Autor do Projeto de Lei, Marçal diz que é preciso ampliar ferramentas de combate à violência contra a mulher.(Foto: Luciana Nassar)

Os deputados estaduais aprovaram nesta terça-feira (05) em segunda e última votação, Projeto de Lei que suspende a posse e restringe o porte de arma de fogo aos homens que praticarem violência contra a mulher no Estado de Mato Grosso do Sul. De autoria do deputado Marçal Filho (PSDB), o projeto segue para ser sancionado pelo governador Reinaldo Azambuja

Conforme a Lei aprovada, em todos os casos de violência doméstica e familiar praticados contra a mulher, feito o registro da ocorrência, a polícia deverá verificar se o agressor possui registro de porte ou posse de arma de fogo.

Se for constatado o registro de arma de fogo em nome do agressor, a polícia deverá incluir tal informação que será remetido ao juiz, com o pedido da vítima para a concessão de medidas protetivas de urgência, especialmente, a suspensão da posse ou restrição do porte de arma.

Para Marçal Filho, a lei será mais uma ferramenta de combate à violência contra a mulher. “Muito já se avançou no que se refere à punição de agressores de mulheres, através da Lei Maria da Penha e dos mais variados esforços realizados pela sociedade civil organizada pelo Poder Público.
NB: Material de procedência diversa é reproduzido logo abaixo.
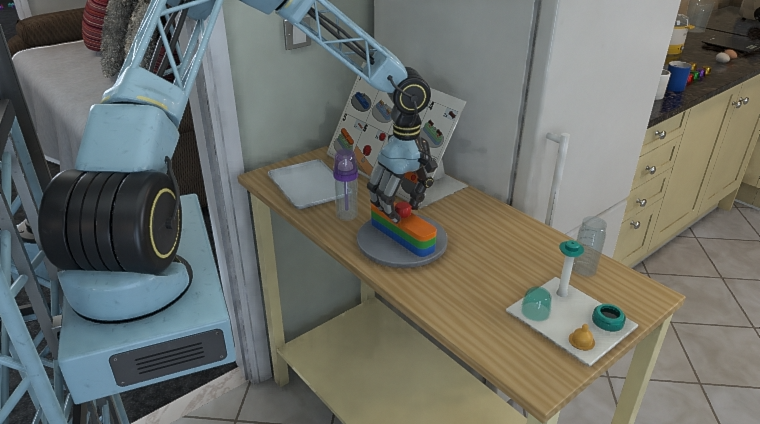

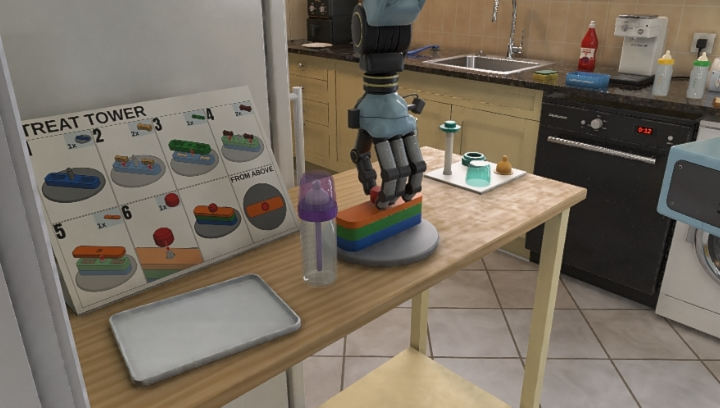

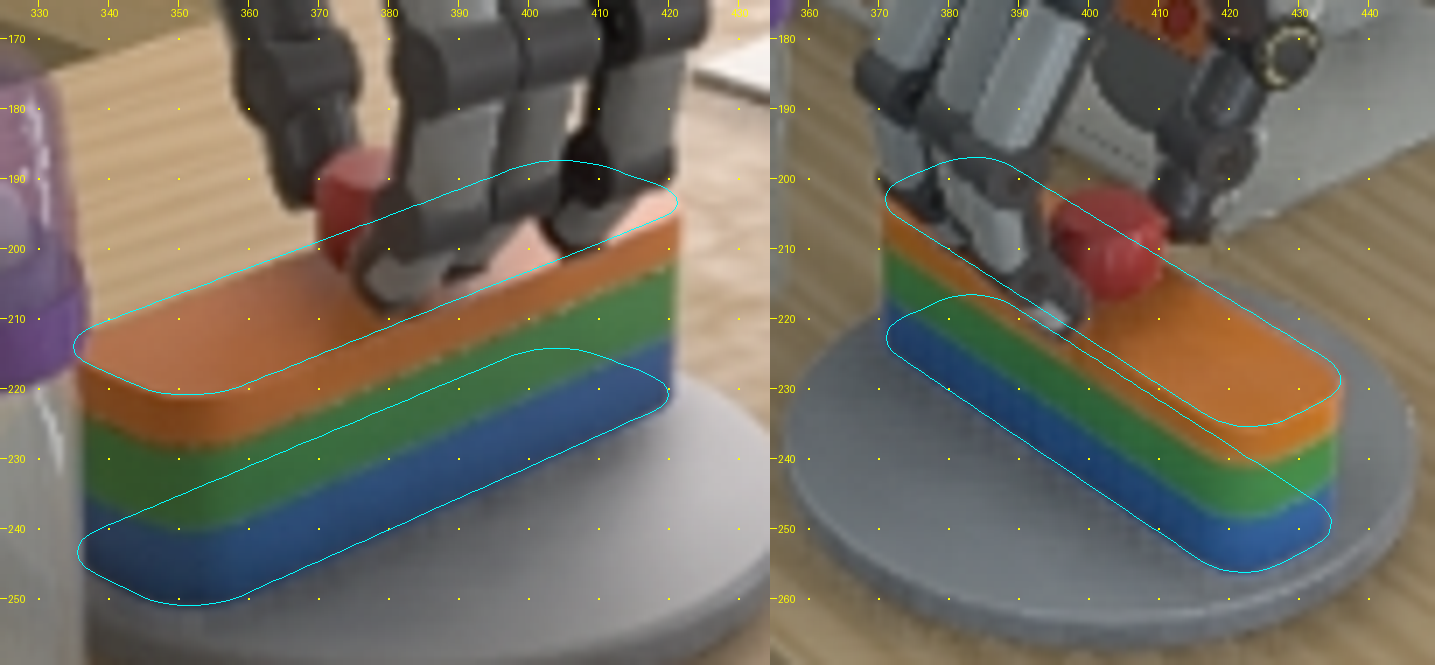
Porém, o expressivo número de casos de violência contra a mulher registrados em todas as regiões do estado, demonstra que é preciso reagir ainda mais, com ações efetivas que inibam essas agressões”, justificou o deputado.

Conforme o Atlas da Violência 2019, cada vez mais a mulher corre risco de morte dentro de casa do que nas ruas. Estatísticas mostram que, no País, a morte violenta intencional de mulheres no ambiente doméstico cresceu 17% em cinco anos, enquanto o assassinato diminuiu 3% nas ruas.
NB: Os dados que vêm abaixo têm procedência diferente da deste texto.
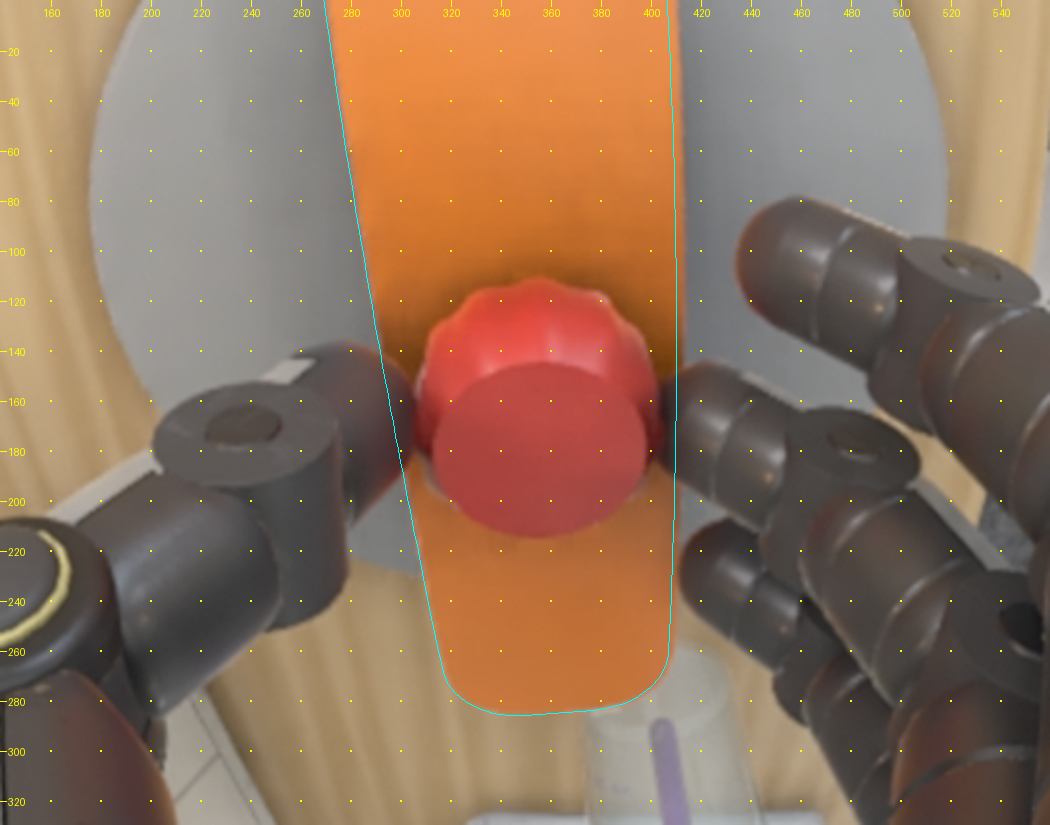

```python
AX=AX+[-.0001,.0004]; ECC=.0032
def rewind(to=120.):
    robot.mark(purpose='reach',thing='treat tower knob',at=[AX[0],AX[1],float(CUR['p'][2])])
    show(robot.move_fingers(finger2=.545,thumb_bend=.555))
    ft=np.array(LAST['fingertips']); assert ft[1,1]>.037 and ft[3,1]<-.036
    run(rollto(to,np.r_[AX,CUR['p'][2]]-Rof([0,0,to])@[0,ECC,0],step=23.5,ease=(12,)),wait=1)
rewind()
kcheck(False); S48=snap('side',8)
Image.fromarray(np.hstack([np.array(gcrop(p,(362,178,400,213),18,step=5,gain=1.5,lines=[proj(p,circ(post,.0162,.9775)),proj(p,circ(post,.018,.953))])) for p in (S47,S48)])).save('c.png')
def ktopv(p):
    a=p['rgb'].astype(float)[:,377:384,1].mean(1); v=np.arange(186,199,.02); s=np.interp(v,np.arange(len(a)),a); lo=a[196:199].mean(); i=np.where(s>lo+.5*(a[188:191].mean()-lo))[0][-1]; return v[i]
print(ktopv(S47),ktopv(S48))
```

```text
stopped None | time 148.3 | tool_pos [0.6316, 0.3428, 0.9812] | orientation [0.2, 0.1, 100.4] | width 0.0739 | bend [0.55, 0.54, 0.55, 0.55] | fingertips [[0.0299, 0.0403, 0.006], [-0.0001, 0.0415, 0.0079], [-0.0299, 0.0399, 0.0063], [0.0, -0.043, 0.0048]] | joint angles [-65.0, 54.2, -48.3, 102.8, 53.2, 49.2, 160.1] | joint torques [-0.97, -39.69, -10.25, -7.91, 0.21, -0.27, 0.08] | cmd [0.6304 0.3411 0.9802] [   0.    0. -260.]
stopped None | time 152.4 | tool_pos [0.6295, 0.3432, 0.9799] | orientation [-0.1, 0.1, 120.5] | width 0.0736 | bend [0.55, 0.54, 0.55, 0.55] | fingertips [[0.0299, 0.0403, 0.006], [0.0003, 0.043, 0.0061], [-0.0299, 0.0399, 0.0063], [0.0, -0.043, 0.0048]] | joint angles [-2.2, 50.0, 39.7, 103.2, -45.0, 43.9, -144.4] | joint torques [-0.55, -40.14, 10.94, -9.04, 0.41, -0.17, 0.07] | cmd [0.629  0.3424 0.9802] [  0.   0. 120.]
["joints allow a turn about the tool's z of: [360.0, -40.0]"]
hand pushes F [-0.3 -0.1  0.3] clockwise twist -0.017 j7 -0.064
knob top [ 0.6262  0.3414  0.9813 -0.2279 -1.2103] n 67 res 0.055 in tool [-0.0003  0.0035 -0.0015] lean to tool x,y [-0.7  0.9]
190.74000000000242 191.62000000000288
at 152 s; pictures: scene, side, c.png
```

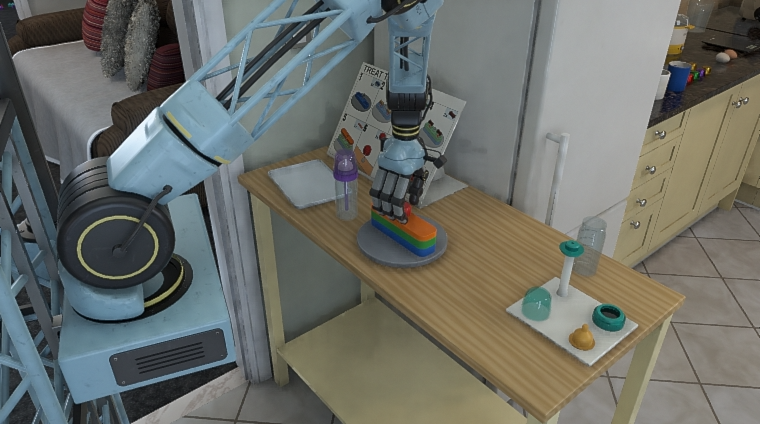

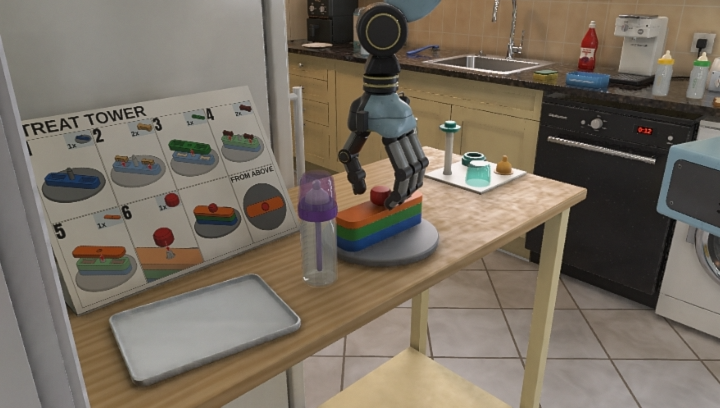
Coordenador da Frente Parlamentar em Defesa da Mulher na Assembleia Legislativa, Marçal Filho já tem leis aprovadas em favor não só das mulheres, como também da família, como a Lei já sancionada pelo governador Reinaldo que estabelece prioridade de matrícula nos estabelecimentos de ensino de Mato Grosso do Sul para filhos de mulheres vítimas de violência doméstica. No mês passado o deputado apresentou Projeto de Lei que obriga os condomínios residenciais e comerciais a comunicar os órgãos de segurança pública quando houver em seu interior a ocorrência ou indícios de ocorrência de violência doméstica e familiar contra mulheres, crianças, adolescentes ou idosos.